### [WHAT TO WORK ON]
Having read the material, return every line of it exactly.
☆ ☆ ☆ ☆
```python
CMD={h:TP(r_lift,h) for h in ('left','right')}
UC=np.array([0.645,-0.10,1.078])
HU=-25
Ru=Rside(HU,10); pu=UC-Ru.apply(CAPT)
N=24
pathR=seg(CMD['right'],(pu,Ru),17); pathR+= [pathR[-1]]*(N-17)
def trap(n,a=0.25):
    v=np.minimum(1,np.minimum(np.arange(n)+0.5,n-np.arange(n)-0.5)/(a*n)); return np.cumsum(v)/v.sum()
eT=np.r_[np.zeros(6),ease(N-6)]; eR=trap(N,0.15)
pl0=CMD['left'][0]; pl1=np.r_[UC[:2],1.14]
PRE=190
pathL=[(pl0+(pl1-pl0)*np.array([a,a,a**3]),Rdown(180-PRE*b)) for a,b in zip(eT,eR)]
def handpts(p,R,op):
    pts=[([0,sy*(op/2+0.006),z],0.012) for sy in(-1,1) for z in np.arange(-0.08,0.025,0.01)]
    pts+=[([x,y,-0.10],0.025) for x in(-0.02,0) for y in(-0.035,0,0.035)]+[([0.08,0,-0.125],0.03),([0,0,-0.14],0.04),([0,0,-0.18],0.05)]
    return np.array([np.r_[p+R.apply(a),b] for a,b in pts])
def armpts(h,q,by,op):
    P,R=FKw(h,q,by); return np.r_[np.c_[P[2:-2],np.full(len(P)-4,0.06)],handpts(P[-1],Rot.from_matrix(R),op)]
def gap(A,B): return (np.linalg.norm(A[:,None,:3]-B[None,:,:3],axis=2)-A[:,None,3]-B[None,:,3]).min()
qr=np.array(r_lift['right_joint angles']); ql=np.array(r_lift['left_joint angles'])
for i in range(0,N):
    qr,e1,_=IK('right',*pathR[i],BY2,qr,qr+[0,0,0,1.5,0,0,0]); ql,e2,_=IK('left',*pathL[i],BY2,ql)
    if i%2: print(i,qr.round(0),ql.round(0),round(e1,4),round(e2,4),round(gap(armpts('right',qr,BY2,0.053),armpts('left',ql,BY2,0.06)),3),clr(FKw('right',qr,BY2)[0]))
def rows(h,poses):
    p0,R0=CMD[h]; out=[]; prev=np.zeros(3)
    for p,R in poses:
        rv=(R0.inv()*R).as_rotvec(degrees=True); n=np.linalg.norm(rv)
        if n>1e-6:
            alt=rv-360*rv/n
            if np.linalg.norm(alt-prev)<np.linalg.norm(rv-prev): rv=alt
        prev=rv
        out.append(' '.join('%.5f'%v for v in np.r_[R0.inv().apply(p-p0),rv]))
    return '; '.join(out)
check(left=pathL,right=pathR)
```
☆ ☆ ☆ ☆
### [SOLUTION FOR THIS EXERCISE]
```python
CMD={h:TP(r_lift,h) for h in ('left','right')}
UC=np.array([0.645,-0.10,1.078])
HU=-25
Ru=Rside(HU,10); pu=UC-Ru.apply(CAPT)
N=24
pathR=seg(CMD['right'],(pu,Ru),17); pathR+= [pathR[-1]]*(N-17)
def trap(n,a=0.25):
    v=np.minimum(1,np.minimum(np.arange(n)+0.5,n-np.arange(n)-0.5)/(a*n)); return np.cumsum(v)/v.sum()
eT=np.r_[np.zeros(6),ease(N-6)]; eR=trap(N,0.15)
pl0=CMD['left'][0]; pl1=np.r_[UC[:2],1.14]
PRE=190
pathL=[(pl0+(pl1-pl0)*np.array([a,a,a**3]),Rdown(180-PRE*b)) for a,b in zip(eT,eR)]
def handpts(p,R,op):
    pts=[([0,sy*(op/2+0.006),z],0.012) for sy in(-1,1) for z in np.arange(-0.08,0.025,0.01)]
    pts+=[([x,y,-0.10],0.025) for x in(-0.02,0) for y in(-0.035,0,0.035)]+[([0.08,0,-0.125],0.03),([0,0,-0.14],0.04),([0,0,-0.18],0.05)]
    return np.array([np.r_[p+R.apply(a),b] for a,b in pts])
def armpts(h,q,by,op):
    P,R=FKw(h,q,by); return np.r_[np.c_[P[2:-2],np.full(len(P)-4,0.06)],handpts(P[-1],Rot.from_matrix(R),op)]
def gap(A,B): return (np.linalg.norm(A[:,None,:3]-B[None,:,:3],axis=2)-A[:,None,3]-B[None,:,3]).min()
qr=np.array(r_lift['right_joint angles']); ql=np.array(r_lift['left_joint angles'])
for i in range(0,N):
    qr,e1,_=IK('right',*pathR[i],BY2,qr,qr+[0,0,0,1.5,0,0,0]); ql,e2,_=IK('left',*pathL[i],BY2,ql)
    if i%2: print(i,qr.round(0),ql.round(0),round(e1,4),round(e2,4),round(gap(armpts('right',qr,BY2,0.053),armpts('left',ql,BY2,0.06)),3),clr(FKw('right',qr,BY2)[0]))
def rows(h,poses):
    p0,R0=CMD[h]; out=[]; prev=np.zeros(3)
    for p,R in poses:
        rv=(R0.inv()*R).as_rotvec(degrees=True); n=np.linalg.norm(rv)
        if n>1e-6:
            alt=rv-360*rv/n
            if np.linalg.norm(alt-prev)<np.linalg.norm(rv-prev): rv=alt
        prev=rv
        out.append(' '.join('%.5f'%v for v in np.r_[R0.inv().apply(p-p0),rv]))
    return '; '.join(out)
check(left=pathL,right=pathR)
```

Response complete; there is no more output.